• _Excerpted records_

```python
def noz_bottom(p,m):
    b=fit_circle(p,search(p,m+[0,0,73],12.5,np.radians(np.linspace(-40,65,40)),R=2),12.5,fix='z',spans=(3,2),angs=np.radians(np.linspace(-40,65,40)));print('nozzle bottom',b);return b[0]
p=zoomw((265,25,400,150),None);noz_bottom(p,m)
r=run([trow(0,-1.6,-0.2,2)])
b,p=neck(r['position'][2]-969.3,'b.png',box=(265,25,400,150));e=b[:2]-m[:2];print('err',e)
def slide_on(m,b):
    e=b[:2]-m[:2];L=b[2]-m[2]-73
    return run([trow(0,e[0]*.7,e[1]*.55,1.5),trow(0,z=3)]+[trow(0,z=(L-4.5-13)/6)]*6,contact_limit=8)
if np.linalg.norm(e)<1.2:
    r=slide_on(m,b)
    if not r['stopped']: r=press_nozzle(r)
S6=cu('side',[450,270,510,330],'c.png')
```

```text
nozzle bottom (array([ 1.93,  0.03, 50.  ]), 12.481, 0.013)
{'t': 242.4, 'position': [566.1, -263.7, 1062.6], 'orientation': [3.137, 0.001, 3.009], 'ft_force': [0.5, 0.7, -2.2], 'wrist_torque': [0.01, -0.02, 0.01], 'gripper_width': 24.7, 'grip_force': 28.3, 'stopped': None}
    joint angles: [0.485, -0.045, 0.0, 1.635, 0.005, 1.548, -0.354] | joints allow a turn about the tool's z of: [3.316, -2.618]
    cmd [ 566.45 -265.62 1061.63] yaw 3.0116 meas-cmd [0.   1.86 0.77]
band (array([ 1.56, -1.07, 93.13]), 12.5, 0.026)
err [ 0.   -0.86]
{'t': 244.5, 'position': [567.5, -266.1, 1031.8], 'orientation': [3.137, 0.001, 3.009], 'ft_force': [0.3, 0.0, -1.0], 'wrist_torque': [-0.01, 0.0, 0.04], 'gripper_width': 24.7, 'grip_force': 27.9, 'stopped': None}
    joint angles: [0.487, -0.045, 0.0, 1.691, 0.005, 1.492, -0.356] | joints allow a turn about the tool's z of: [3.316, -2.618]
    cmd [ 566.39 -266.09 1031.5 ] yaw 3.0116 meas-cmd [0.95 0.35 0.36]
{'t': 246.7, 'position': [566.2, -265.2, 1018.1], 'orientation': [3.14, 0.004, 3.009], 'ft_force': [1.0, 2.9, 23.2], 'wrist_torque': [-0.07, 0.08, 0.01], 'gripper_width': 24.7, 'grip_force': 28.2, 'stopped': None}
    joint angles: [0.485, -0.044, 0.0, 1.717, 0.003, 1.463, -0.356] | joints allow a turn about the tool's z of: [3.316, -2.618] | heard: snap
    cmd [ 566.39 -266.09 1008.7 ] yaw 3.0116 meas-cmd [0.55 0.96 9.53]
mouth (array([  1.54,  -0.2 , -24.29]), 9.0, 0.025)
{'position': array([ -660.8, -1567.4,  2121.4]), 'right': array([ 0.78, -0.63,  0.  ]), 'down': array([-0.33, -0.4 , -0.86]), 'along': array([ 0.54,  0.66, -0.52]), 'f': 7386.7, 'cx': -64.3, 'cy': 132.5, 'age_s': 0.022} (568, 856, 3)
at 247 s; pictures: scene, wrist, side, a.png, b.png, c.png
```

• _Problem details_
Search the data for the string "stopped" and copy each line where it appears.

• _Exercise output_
    if not r['stopped']: r=press_nozzle(r)
{'t': 242.4, 'position': [566.1, -263.7, 1062.6], 'orientation': [3.137, 0.001, 3.009], 'ft_force': [0.5, 0.7, -2.2], 'wrist_torque': [0.01, -0.02, 0.01], 'gripper_width': 24.7, 'grip_force': 28.3, 'stopped': None}
{'t': 244.5, 'position': [567.5, -266.1, 1031.8], 'orientation': [3.137, 0.001, 3.009], 'ft_force': [0.3, 0.0, -1.0], 'wrist_torque': [-0.01, 0.0, 0.04], 'gripper_width': 24.7, 'grip_force': 27.9, 'stopped': None}
{'t': 246.7, 'position': [566.2, -265.2, 1018.1], 'orientation': [3.14, 0.004, 3.009], 'ft_force': [1.0, 2.9, 23.2], 'wrist_torque': [-0.07, 0.08, 0.01], 'gripper_width': 24.7, 'grip_force': 28.2, 'stopped': None}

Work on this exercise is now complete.